Не на месте
Шрифт:
Сам-счастливый тот год выдался. Все довольны, и врать, таиться не надо. Даже нечисть почти не снилась...
А потом отца заело: мало ему. Прослышал, видно, что в городе за чешуйные поделки дорого дают. Ан прибыток тот не про нас, перекупщикам отходит да старосте Ключевскому - без того и не стал бы тут чужанина терпеть. И отцу про то известно. Ан не верит. Думает, хитрит старик, зажимает.
И не по жадности он это, отец-то. Живем ведь небедно: свинки, куры, кобыла своя; и земли вдосталь, братьям на двоих хватит - я-то не в счет, а им как раз... Не по жадности. От обиды.
Да еще на то досадовал, что пригрелся я у Деда. Они-то ведь через меня страдают, всей семье напортил, а сам, ишь, довольный! И не дай Бог при отце про Деда добром помянуть: так и взвивался. Уж и супротив родных-то Дед меня настраивает, и от веры Истинной отваживает, и невесть что еще. А теперь вот: платит, ишь, мало.
Вечор отец выпил крепко, да взялся опять: орет, грозится. Хочет, чтоб я больше с Деда стребовал. Я стыдом горю: без того Дед за меня сверх половины прибытку отдает да еще отдельно сует, велит для себя припрятывать. Да и все бы отдал. Не от мира сего он. Сколько натерпелся, а так и не принял ни злобы людской, ни алчности...
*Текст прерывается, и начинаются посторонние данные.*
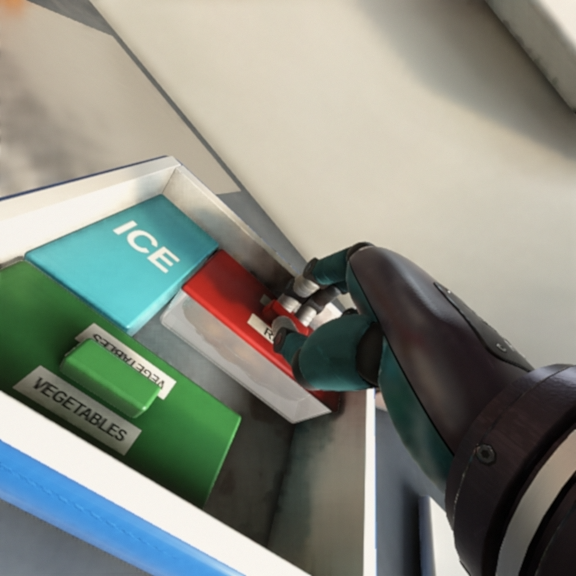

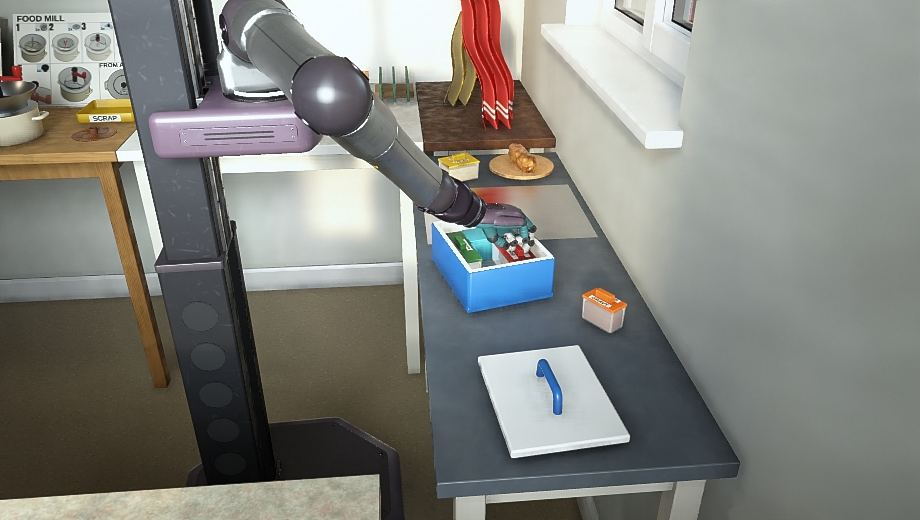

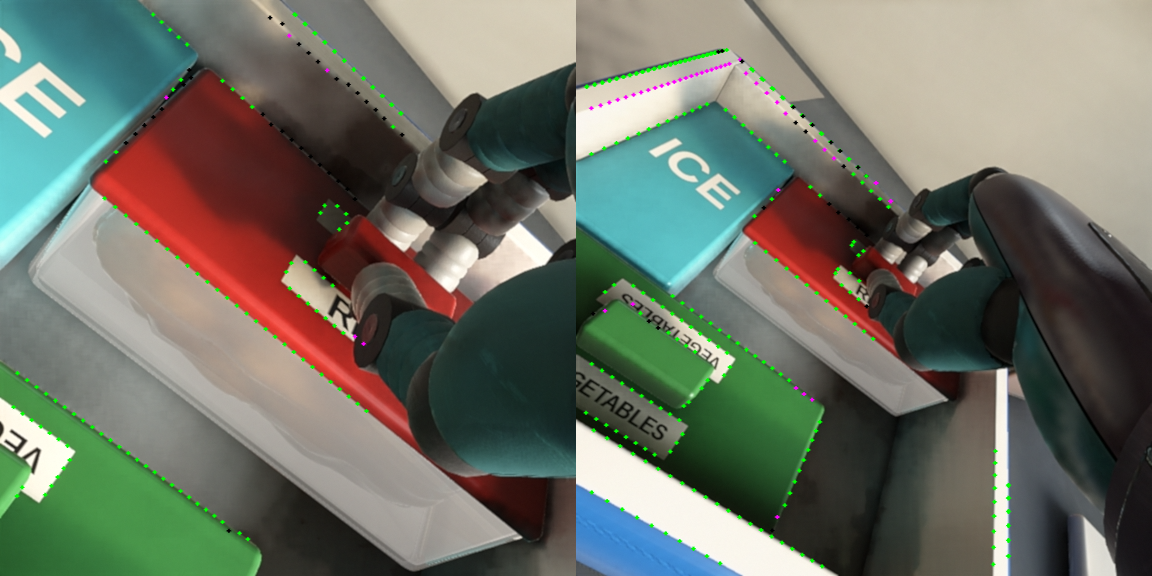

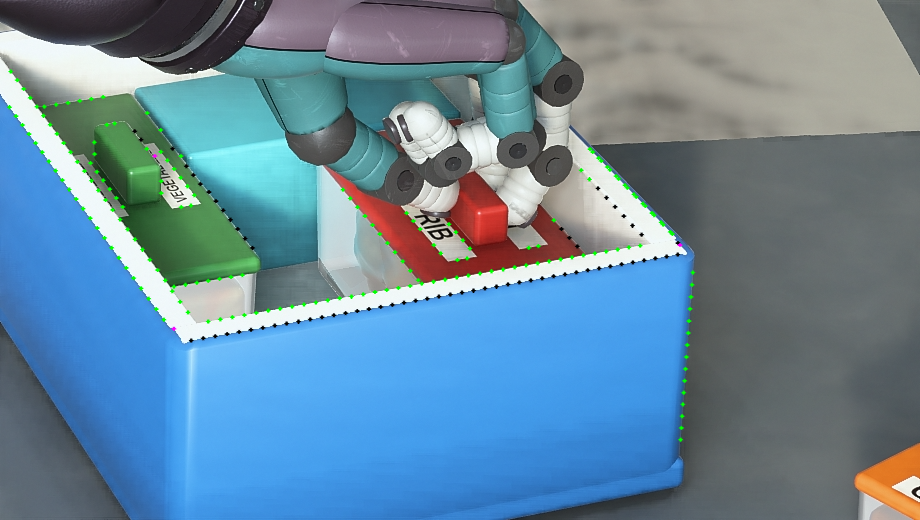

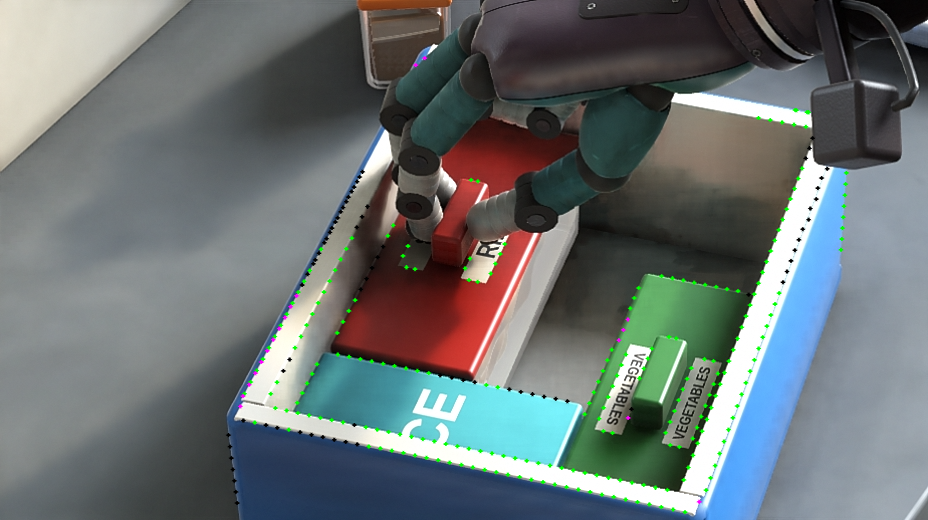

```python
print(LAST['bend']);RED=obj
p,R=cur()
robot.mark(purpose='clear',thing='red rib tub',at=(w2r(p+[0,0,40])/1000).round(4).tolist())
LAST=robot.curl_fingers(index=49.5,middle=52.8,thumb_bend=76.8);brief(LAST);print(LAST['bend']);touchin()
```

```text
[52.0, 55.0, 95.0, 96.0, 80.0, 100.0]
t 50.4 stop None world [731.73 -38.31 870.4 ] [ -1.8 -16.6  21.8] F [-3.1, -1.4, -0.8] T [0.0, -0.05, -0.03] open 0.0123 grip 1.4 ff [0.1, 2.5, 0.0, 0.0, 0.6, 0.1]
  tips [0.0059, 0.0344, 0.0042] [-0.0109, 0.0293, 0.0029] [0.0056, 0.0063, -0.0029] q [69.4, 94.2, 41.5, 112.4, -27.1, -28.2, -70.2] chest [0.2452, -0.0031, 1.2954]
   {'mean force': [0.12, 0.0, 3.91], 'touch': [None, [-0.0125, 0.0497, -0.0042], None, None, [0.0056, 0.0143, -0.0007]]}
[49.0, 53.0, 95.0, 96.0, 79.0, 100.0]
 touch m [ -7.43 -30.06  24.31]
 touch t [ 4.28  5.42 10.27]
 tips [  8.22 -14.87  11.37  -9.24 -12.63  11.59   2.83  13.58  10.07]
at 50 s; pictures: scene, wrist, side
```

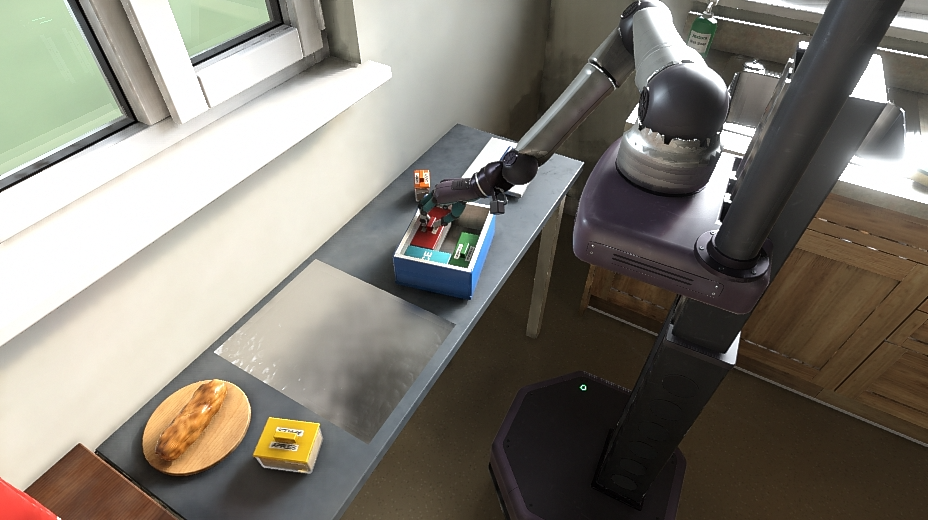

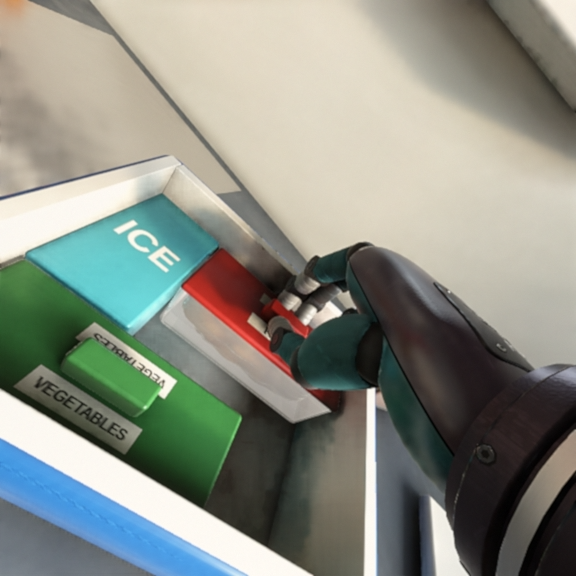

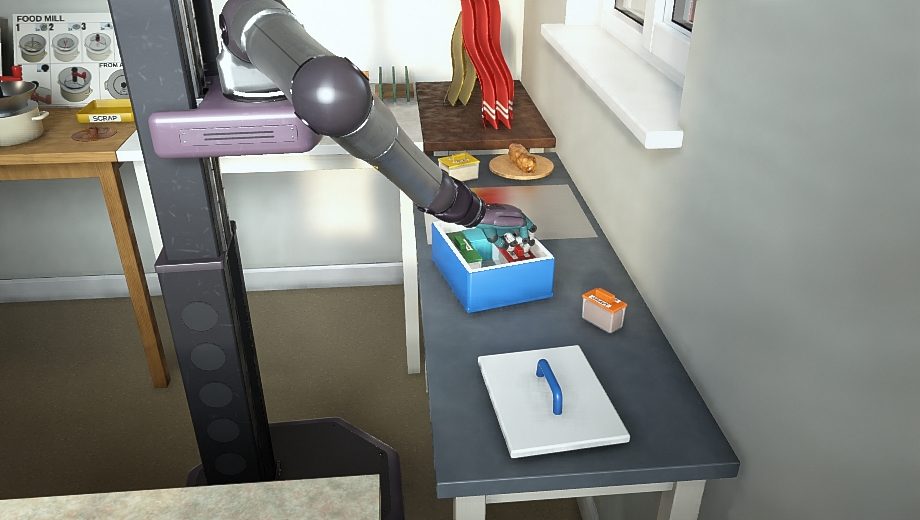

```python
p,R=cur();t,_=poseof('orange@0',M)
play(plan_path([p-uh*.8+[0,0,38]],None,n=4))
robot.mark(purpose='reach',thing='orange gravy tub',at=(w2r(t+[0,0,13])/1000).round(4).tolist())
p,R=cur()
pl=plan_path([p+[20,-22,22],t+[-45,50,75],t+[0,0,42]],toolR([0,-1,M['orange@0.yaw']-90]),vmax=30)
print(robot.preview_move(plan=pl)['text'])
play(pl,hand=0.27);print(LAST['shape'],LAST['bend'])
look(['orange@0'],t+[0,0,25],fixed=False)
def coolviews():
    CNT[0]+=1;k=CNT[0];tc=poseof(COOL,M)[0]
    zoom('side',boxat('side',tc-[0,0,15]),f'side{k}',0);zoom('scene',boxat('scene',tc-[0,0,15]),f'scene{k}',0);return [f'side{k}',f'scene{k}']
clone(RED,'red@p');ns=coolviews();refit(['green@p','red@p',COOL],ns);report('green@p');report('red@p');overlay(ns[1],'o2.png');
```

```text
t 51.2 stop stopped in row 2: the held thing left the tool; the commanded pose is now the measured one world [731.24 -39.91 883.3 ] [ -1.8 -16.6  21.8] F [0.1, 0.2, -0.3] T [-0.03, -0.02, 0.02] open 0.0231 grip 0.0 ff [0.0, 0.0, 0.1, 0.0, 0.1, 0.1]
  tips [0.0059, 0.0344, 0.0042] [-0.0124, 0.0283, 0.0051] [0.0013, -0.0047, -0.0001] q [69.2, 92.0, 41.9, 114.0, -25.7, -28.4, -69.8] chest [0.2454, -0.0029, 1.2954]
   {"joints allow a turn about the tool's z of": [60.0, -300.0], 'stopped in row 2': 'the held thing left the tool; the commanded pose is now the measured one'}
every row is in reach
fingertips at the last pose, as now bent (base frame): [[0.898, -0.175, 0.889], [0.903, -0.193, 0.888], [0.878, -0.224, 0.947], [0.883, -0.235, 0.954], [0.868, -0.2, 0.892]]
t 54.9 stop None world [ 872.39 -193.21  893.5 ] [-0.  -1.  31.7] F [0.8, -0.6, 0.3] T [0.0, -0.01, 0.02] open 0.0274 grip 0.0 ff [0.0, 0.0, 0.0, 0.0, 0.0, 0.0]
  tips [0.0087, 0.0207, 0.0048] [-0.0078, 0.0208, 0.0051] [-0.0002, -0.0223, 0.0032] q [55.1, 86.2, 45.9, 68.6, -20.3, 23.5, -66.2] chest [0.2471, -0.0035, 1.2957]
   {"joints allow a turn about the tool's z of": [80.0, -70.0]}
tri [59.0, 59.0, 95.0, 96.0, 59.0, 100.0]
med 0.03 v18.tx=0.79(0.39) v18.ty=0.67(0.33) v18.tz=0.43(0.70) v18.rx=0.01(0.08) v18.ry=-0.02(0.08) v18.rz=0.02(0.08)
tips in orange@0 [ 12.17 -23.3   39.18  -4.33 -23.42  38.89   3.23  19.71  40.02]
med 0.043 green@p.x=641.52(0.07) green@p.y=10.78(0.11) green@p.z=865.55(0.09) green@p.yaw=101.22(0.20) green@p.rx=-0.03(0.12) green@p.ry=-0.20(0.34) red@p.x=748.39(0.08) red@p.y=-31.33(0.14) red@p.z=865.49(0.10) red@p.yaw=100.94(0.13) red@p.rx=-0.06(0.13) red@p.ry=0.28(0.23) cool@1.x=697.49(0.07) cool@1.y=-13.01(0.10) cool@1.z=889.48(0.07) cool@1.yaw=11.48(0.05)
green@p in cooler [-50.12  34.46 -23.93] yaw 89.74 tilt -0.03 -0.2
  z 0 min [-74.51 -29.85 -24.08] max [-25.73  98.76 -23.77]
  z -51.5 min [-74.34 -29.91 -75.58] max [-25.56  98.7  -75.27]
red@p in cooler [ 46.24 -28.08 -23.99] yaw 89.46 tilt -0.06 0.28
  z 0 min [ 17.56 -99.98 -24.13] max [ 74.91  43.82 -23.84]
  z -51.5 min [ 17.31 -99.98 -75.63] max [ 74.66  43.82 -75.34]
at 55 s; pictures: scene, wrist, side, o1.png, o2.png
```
А отец свое: или пусть вчетверо против прежнего платит, или уходи от него. Сами-де с перекупщиками стакнемся, а старика побоку.
***
Вот сижу я у Деда. Отмалчиваюсь, думку кручу, а как быть, не знаю.
А Дед вздыхает, за трубку опять берется. И так уж в избе не продохнуть, хоть и дверь настежь. Говорит, ему с курева легче. То-то ты с него кашляешь-заходишься, аж внутре булькает...
Старый он. До того старый, что и не живут столько. А Дед живет. Сорок сороков в самой страшной каторге, в шахте угольной помирал - не помер. Все мёрли, и молодые с надсады чахли - а он, старик, жил. После по свету мыкался, всякого навидался: где мор, где голод, где война. А Деда ничего не брало. Нет ему смерти, проклят он.
– Чего пригорюнился?
– говорит.
– Дома как, поздорову все?
– Угу, - буркаю.
– За кольчужку-то восемь ри обещали. Э?
Посмеивается, перхает, пробует пальцами узелки на изнанке: ровно ли. Ослаб он глазами-то, зеницы уж мутятся...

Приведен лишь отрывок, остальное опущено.